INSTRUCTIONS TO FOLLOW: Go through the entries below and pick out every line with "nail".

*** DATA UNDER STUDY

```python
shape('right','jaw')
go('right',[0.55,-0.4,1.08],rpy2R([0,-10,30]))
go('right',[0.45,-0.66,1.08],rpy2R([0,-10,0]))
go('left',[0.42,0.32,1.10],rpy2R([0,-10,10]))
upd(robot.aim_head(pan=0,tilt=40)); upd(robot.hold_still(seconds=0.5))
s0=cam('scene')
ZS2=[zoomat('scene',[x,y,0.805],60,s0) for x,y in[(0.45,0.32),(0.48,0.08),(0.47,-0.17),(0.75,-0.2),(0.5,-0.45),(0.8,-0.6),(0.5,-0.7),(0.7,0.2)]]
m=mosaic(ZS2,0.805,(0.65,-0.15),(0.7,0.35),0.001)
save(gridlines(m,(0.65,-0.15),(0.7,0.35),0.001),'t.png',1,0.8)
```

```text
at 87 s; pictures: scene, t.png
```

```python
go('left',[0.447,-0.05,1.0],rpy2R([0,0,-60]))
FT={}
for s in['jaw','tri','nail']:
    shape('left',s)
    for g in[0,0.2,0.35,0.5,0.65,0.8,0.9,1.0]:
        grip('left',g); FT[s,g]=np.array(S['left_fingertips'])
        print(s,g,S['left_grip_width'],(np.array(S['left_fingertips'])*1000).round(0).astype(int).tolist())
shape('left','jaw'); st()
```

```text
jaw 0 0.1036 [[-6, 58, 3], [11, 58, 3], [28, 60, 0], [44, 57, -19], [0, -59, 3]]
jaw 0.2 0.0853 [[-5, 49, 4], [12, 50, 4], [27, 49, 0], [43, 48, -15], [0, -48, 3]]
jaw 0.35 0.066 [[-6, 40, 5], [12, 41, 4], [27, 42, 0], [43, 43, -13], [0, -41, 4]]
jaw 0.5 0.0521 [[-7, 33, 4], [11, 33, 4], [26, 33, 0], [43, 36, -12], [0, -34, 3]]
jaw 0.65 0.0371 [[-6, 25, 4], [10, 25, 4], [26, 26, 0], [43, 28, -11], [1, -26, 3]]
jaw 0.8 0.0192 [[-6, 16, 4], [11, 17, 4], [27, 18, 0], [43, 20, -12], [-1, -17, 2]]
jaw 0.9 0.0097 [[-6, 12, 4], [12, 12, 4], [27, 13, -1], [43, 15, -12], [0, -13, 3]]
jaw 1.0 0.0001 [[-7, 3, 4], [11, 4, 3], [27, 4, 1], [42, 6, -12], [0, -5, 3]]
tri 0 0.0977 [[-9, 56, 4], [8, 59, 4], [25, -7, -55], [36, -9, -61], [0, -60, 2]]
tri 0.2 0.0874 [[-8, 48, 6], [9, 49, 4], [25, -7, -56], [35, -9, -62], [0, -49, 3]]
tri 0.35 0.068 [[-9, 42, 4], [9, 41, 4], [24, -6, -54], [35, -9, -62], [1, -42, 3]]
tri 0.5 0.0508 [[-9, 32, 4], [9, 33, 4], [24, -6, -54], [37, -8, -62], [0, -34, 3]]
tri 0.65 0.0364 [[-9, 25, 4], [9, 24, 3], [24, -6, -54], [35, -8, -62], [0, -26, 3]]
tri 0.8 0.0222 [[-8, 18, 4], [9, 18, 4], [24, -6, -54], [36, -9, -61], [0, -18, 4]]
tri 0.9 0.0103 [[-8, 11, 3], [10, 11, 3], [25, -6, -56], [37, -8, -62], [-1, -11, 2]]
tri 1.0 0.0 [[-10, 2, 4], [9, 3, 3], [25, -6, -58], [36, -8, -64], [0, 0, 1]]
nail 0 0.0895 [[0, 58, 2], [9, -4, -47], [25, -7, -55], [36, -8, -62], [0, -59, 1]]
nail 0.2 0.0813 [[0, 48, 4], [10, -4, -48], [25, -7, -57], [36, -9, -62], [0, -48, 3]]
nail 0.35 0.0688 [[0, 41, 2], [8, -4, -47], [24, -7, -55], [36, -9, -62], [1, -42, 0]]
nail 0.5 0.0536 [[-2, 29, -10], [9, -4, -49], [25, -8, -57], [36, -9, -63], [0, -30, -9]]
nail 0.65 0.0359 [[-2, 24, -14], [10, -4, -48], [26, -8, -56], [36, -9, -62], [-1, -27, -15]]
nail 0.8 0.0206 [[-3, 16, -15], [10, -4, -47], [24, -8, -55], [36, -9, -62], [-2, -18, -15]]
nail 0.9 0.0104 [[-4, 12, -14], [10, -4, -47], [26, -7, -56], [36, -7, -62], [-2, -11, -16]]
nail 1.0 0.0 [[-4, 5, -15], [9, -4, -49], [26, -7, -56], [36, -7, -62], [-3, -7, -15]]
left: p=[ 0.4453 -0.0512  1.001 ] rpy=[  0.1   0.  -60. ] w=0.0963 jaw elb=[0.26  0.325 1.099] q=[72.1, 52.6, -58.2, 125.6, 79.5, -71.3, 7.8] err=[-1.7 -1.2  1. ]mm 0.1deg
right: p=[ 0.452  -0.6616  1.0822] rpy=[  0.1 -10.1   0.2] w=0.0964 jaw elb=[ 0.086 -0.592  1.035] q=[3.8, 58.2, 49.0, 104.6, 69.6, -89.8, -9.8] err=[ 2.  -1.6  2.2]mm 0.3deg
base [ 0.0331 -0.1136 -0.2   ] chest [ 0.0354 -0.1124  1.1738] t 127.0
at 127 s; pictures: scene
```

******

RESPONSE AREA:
for s in['jaw','tri','nail']:
nail 0 0.0895 [[0, 58, 2], [9, -4, -47], [25, -7, -55], [36, -8, -62], [0, -59, 1]]
nail 0.2 0.0813 [[0, 48, 4], [10, -4, -48], [25, -7, -57], [36, -9, -62], [0, -48, 3]]
nail 0.35 0.0688 [[0, 41, 2], [8, -4, -47], [24, -7, -55], [36, -9, -62], [1, -42, 0]]
nail 0.5 0.0536 [[-2, 29, -10], [9, -4, -49], [25, -8, -57], [36, -9, -63], [0, -30, -9]]
nail 0.65 0.0359 [[-2, 24, -14], [10, -4, -48], [26, -8, -56], [36, -9, -62], [-1, -27, -15]]
nail 0.8 0.0206 [[-3, 16, -15], [10, -4, -47], [24, -8, -55], [36, -9, -62], [-2, -18, -15]]
nail 0.9 0.0104 [[-4, 12, -14], [10, -4, -47], [26, -7, -56], [36, -7, -62], [-2, -11, -16]]
nail 1.0 0.0 [[-4, 5, -15], [9, -4, -49], [26, -7, -56], [36, -7, -62], [-3, -7, -15]]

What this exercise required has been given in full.